O fazendeiro do Mato Grosso do Sul não tinha escravos

Por Mário Sérgio Lorenzetto | 11/06/2026 07:00
O fazendeiro do Mato Grosso do Sul não tinha escravos

A escravidão no Brasil durou mais de 350 anos. É considerada o sistema mais longo de exploração humana nas Américas. O Mato Grosso do Sul, no entanto, não faz parte de história perversa. Em seu imenso território, a mão-de-obra escravizada é quase inexistente. Dá para contar nos dedos das mãos os raríssimos casos de negros escravizados. O que motivou os fazendeiros do MS a não aderirem à escravização? Como os do vizinho Mato Grosso tinham milhares de escravos e os daqui nem sequer aventavam essa possibilidade? Nossos fazendeiros tinham superioridade moral? Conheciam as ideias de Adam Smith demonstrando a burrice de empregar trabalho escravo obrigatório?
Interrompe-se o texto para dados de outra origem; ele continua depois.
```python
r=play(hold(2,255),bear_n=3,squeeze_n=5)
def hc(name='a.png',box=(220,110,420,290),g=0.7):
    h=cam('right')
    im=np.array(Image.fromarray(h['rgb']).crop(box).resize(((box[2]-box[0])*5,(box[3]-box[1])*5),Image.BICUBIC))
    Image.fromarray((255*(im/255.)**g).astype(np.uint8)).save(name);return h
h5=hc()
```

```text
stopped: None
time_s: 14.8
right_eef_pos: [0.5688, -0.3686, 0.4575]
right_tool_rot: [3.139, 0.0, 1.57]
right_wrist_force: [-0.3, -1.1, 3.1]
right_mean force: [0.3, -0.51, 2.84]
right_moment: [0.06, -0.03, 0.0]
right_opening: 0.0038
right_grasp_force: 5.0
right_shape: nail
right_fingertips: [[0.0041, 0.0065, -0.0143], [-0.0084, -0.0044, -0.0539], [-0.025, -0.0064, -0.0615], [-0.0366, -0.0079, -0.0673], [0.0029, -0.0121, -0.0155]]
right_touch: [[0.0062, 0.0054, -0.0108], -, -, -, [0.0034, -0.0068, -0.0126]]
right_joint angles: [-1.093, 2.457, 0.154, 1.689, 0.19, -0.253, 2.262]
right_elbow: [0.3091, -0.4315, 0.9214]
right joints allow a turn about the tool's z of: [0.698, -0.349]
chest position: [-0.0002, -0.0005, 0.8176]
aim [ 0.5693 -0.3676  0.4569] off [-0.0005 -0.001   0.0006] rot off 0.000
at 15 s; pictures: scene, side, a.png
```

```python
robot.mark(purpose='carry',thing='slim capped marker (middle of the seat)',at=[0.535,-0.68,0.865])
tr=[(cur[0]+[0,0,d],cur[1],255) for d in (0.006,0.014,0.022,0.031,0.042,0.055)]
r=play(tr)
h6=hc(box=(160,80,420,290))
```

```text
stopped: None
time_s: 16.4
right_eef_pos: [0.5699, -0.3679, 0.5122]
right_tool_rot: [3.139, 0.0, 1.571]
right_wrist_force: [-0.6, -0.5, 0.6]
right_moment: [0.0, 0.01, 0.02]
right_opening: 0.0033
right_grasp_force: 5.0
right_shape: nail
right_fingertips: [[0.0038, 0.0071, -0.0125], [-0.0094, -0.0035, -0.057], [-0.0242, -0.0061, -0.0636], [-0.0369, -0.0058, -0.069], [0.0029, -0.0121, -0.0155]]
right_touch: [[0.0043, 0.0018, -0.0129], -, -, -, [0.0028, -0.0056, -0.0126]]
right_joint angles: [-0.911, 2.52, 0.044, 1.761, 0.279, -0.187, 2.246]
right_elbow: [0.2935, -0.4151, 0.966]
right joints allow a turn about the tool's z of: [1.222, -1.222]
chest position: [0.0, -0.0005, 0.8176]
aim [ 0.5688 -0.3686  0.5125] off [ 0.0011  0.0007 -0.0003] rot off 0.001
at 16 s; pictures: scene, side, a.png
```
O fazendeiro do Mato Grosso do Sul não tinha escravos

A lavoura canavieira e o trabalho escravo do MT.

Uma das melhores explicações para a diferença entre os fazendeiros do norte e os do MS está nas lavouras canavieiras. O escravo foi utilizado como força de trabalho indispensável à essa lavoura trabalhando nos engenhos. No Mato Grosso, além da superexploração, eles tinham de garantir seu próprio sustento. Ao lado dos canaviais, mantinham roças de milho e mandioca. Após realizar suas duras tarefas diárias, dedicavam o tempo de descanso à agricultura de subsistência. O fazendeiro cuiabano, com isso, eliminava a preocupação de alimentar seus escravos.


O fazendeiro do Mato Grosso do Sul não tinha escravos

As imensas fazendas do MS não tinham escravos.

O tamanho das fazendas matou a ideia de ter negros. A extensão das propriedades e a peculiaridade de correr atrás de vacas selvagens, obrigava os trabalhadores das fazendas ao deslocamento pelos campos, situação vista como um empecilho para o uso da mão-de-obra escravizada. Seria necessário um mecanismo de repressão excessivamente brutal para controlar o escravo. O proprietário perderia seu capital, pois o escravo poderia fugir ou morrer por causa das febres ou vitimado pela inexperiência com o tipo de trabalho. A opção dos fazendeiros do MS foi pelo trabalho livre dos indígenas e dos paraguaios que aqui permaneceram após a guerra.